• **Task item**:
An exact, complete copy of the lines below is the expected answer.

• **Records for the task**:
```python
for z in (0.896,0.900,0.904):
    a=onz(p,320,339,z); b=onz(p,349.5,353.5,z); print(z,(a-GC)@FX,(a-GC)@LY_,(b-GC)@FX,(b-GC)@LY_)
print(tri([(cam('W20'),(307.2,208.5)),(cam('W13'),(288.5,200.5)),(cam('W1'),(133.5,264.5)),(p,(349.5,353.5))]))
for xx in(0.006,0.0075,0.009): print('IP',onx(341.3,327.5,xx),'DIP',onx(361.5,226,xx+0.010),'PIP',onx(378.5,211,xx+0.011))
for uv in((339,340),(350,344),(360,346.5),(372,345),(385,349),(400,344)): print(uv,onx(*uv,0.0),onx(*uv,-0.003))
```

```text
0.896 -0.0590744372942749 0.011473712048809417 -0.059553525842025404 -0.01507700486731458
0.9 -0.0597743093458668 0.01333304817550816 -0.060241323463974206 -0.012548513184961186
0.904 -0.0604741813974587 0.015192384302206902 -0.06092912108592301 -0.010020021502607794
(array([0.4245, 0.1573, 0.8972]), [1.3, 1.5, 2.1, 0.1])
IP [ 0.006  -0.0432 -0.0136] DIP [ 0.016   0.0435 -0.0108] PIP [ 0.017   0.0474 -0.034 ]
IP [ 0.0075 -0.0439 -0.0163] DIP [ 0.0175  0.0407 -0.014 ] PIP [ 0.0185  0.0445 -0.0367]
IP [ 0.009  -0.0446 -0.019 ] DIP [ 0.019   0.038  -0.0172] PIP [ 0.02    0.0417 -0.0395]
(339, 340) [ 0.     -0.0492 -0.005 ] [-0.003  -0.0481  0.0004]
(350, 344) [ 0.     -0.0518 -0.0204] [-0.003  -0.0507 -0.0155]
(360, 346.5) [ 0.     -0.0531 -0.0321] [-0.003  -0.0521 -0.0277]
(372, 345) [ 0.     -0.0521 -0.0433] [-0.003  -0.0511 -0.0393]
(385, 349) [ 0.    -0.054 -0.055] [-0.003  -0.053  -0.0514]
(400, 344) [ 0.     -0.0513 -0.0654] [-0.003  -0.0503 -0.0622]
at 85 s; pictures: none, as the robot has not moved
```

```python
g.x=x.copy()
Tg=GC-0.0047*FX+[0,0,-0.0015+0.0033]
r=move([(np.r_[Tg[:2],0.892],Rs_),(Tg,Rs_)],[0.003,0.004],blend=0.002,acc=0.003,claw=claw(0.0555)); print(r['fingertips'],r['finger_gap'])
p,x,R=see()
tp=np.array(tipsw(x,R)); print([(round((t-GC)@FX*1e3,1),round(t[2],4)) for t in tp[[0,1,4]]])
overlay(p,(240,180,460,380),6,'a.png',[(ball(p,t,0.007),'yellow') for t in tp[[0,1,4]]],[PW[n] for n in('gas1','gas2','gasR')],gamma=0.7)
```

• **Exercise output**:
```python
for z in (0.896,0.900,0.904):
    a=onz(p,320,339,z); b=onz(p,349.5,353.5,z); print(z,(a-GC)@FX,(a-GC)@LY_,(b-GC)@FX,(b-GC)@LY_)
print(tri([(cam('W20'),(307.2,208.5)),(cam('W13'),(288.5,200.5)),(cam('W1'),(133.5,264.5)),(p,(349.5,353.5))]))
for xx in(0.006,0.0075,0.009): print('IP',onx(341.3,327.5,xx),'DIP',onx(361.5,226,xx+0.010),'PIP',onx(378.5,211,xx+0.011))
for uv in((339,340),(350,344),(360,346.5),(372,345),(385,349),(400,344)): print(uv,onx(*uv,0.0),onx(*uv,-0.003))
```

```text
0.896 -0.0590744372942749 0.011473712048809417 -0.059553525842025404 -0.01507700486731458
0.9 -0.0597743093458668 0.01333304817550816 -0.060241323463974206 -0.012548513184961186
0.904 -0.0604741813974587 0.015192384302206902 -0.06092912108592301 -0.010020021502607794
(array([0.4245, 0.1573, 0.8972]), [1.3, 1.5, 2.1, 0.1])
IP [ 0.006  -0.0432 -0.0136] DIP [ 0.016   0.0435 -0.0108] PIP [ 0.017   0.0474 -0.034 ]
IP [ 0.0075 -0.0439 -0.0163] DIP [ 0.0175  0.0407 -0.014 ] PIP [ 0.0185  0.0445 -0.0367]
IP [ 0.009  -0.0446 -0.019 ] DIP [ 0.019   0.038  -0.0172] PIP [ 0.02    0.0417 -0.0395]
(339, 340) [ 0.     -0.0492 -0.005 ] [-0.003  -0.0481  0.0004]
(350, 344) [ 0.     -0.0518 -0.0204] [-0.003  -0.0507 -0.0155]
(360, 346.5) [ 0.     -0.0531 -0.0321] [-0.003  -0.0521 -0.0277]
(372, 345) [ 0.     -0.0521 -0.0433] [-0.003  -0.0511 -0.0393]
(385, 349) [ 0.    -0.054 -0.055] [-0.003  -0.053  -0.0514]
(400, 344) [ 0.     -0.0513 -0.0654] [-0.003  -0.0503 -0.0622]
at 85 s; pictures: none, as the robot has not moved
```

```python
g.x=x.copy()
Tg=GC-0.0047*FX+[0,0,-0.0015+0.0033]
r=move([(np.r_[Tg[:2],0.892],Rs_),(Tg,Rs_)],[0.003,0.004],blend=0.002,acc=0.003,claw=claw(0.0555)); print(r['fingertips'],r['finger_gap'])
p,x,R=see()
tp=np.array(tipsw(x,R)); print([(round((t-GC)@FX*1e3,1),round(t[2],4)) for t in tp[[0,1,4]]])
overlay(p,(240,180,460,380),6,'a.png',[(ball(p,t,0.007),'yellow') for t in tp[[0,1,4]]],[PW[n] for n in('gas1','gas2','gasR')],gamma=0.7)
```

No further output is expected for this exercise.